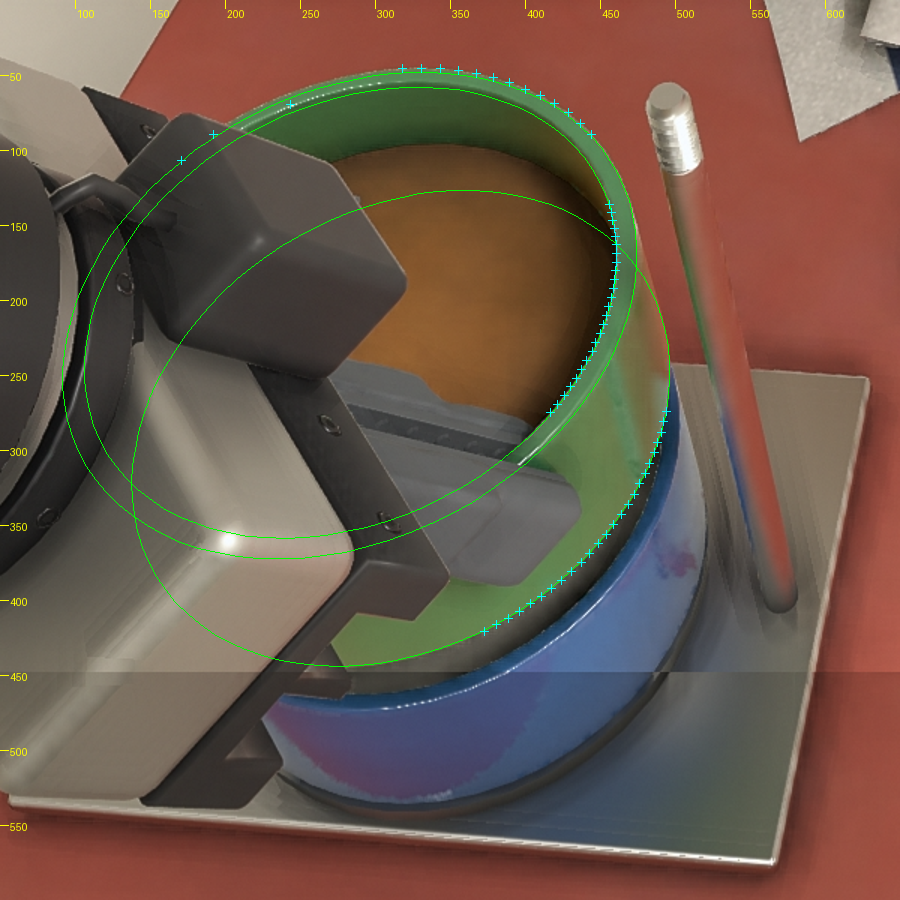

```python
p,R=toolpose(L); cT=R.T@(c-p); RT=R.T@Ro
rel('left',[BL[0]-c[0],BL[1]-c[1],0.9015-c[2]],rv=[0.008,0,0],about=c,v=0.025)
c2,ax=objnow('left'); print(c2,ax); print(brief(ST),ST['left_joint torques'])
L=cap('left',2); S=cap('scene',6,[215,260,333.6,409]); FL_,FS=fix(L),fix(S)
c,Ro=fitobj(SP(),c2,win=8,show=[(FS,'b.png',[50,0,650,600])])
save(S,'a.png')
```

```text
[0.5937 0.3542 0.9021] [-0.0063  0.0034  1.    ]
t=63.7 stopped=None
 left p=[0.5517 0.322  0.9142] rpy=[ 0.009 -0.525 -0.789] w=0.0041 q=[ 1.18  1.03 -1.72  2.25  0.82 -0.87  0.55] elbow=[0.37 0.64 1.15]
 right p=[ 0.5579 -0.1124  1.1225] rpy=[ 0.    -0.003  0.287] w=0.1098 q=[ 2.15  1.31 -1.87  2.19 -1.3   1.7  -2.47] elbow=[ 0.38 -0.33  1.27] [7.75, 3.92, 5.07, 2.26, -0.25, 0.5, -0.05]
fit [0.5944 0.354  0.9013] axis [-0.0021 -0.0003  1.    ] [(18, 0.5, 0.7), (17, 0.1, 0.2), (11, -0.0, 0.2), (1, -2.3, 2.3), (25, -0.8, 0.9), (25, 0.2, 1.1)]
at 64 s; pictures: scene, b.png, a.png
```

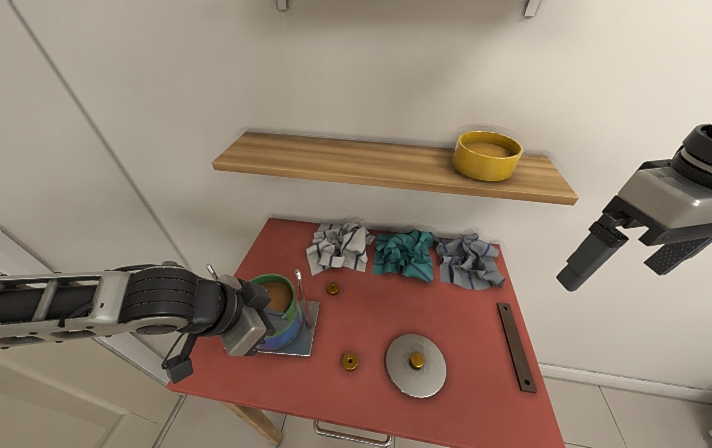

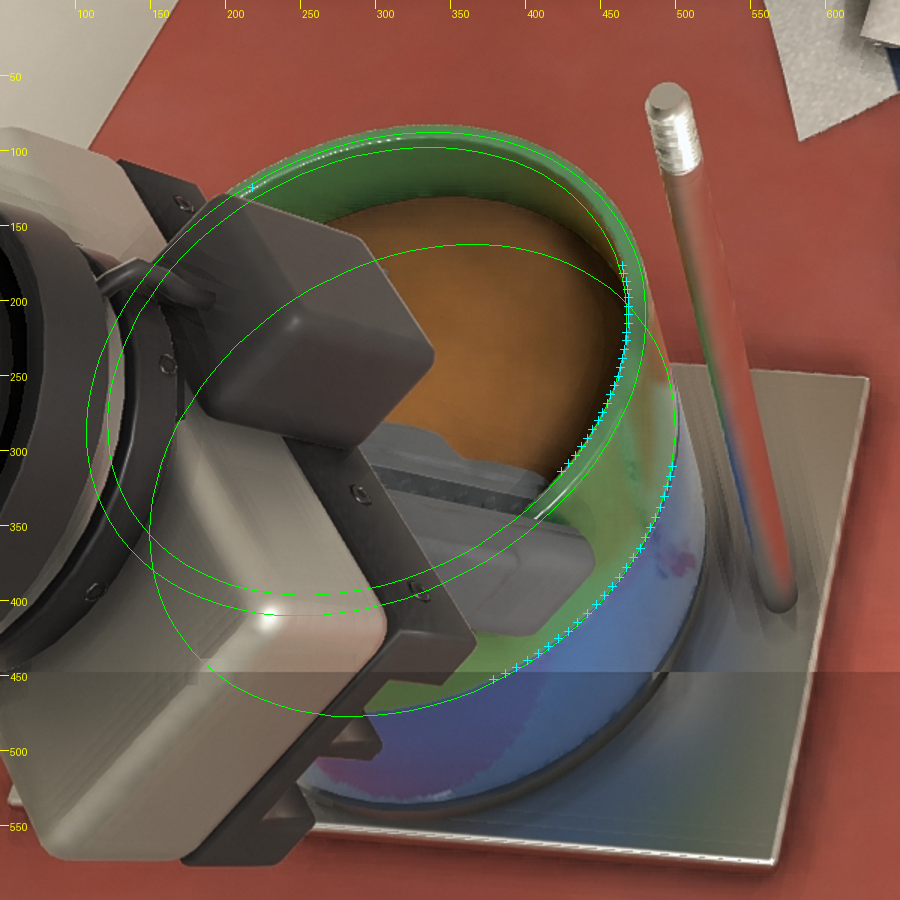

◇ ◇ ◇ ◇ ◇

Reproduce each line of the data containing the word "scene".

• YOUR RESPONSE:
L=cap('left',2); S=cap('scene',6,[215,260,333.6,409]); FL_,FS=fix(L),fix(S)
at 64 s; pictures: scene, b.png, a.png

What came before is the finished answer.